City to begin searching for sites for potential multimillion dollar police headquarters

City officials don’t yet have a plan to pay for a multimillion dollar police headquarters, but they may have a site for such a facility by the end of the year.

City Manager David Corliss said he, the police chief and other city officials are scheduled to begin touring potential sites in the next several weeks. The city has $1.5 million set aside in its 2014 budget for site and architectural services related to a long-talked-about police headquarters.

“We hope to solidify a location, and perhaps have some architectural renderings created,” Corliss said of his goals for the $1.5 million in funding.

But the city won’t wait until 2014 to get the process started. Corliss said he thinks it is likely that his office will deliver a site recommendation to commissioners by the end of this year.

City may sell West Lawrence tract

Don’t look for a seven-acre tract that the city already owns in West Lawrence to be a leading contender for the headquarters.

Corliss said that land, near the southeast corner of the future interchange of the South Lawrence Trafficway and Bob Billings Parkway, will be studied, but is unlikely to meet the criteria.

“It really is not large enough and it is not centrally located,” Corliss said.

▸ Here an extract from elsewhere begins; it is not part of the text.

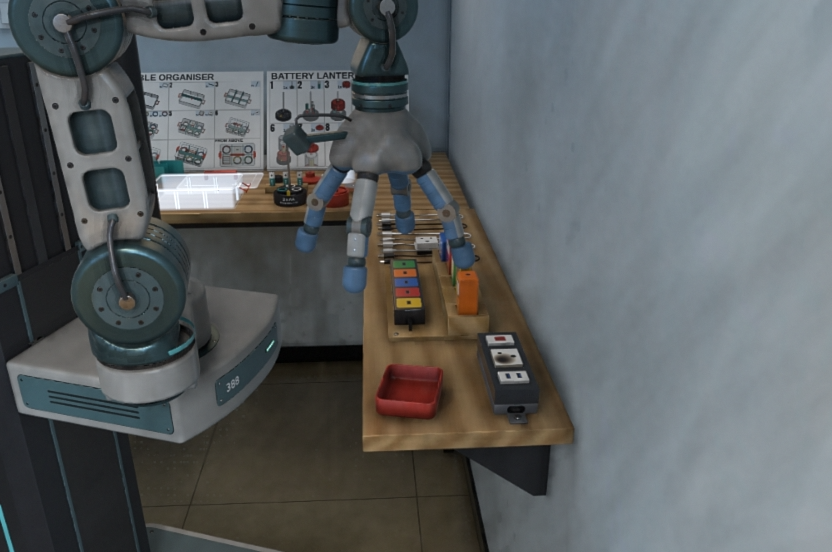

The city has owned the property since the 1990s, when it decided to purchase vacant ground to get ahead of the city’s westward growth. Possible uses mentioned at the time were for a police substation, a fire station or maybe a small park.

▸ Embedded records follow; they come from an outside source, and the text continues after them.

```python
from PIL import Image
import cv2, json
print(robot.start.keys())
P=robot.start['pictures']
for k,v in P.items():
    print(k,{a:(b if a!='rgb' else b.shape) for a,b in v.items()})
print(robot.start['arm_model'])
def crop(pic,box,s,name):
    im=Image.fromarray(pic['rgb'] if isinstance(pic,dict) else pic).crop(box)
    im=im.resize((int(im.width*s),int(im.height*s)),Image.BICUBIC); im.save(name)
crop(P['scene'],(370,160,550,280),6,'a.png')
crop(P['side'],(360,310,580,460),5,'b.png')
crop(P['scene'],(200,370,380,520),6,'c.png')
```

Corliss said he is likely to ask commissioners to consider selling the property in the future.

“Once that interchange is completed, the property will be at its highest value,” Corliss said.

Corliss said commissioners always could decide to keep the property for future uses, but he said he does not see any recommended city use for the property in the immediate future.

City Commissioner Terry Riordan said that sounds good to him.

“I think the sooner the better,” Riordan said. “I think by moving ahead with the site process, it would be a visible sign that we really mean what we say about the Police Department’s needs.”

The department currently has a large portion of its force split between two facilities — the joint city-county Judicial and Law Enforcement Center at 11th and Massachusetts and the Investigations & Training Center near Bob Billings and Wakarusa Drive. The department also has several other smaller facilities, such as a parking control office and an evidence storage building, scattered throughout town.

Commissioners have had budget discussions about building a new headquarters, but the potential price of the project has made a politically palatable funding plan difficult to find. Last year staff members estimated it would require anywhere from a 0.25 percent to a 0.35 percent sales tax to fund a new $24 million police headquarters facility and additional staffing. City officials at other times have studied various property tax increase plans to fund a facility.

Corliss said finding a site before agreeing to a funding plan for the entire facility may be helpful because a specific site will help the city further refine costs.

He said the city ideally will be looking for a site from 10 to 13 acres in size.

“We want to have adequate parking, adequate storage and some ability to grow,” Corliss said. “You obviously could grow a building up, but sometimes it is less expensive to grow on a site that has more acreage.”

Corliss said other factors to consider will be a central location that has easy access to key facilities such as the county jail, district and municipal courts and City Hall.

Both Corliss and Riordan said they would like to have more conversations with Douglas County about a joint facility that could house both the police and sheriff’s departments. But both also conceded the logistics of such a center may be difficult. Douglas County Sheriff Ken McGovern previously has said he would be concerned about moving his department’s offices away from the Judicial and Law Enforcement Center because the Sheriff’s Department is responsible for providing court security.

Whether the existing judicial center grounds and parking lot could be redeveloped to accommodate a larger joint facility is questionable, Riordan said.

“I think it would be ideal to have more communication with the county,” Riordan said. “But it may be a very tricky thing to combine the two. If we can do it, great, but if we can’t, we still need to move ahead to address our Police Department’s needs.”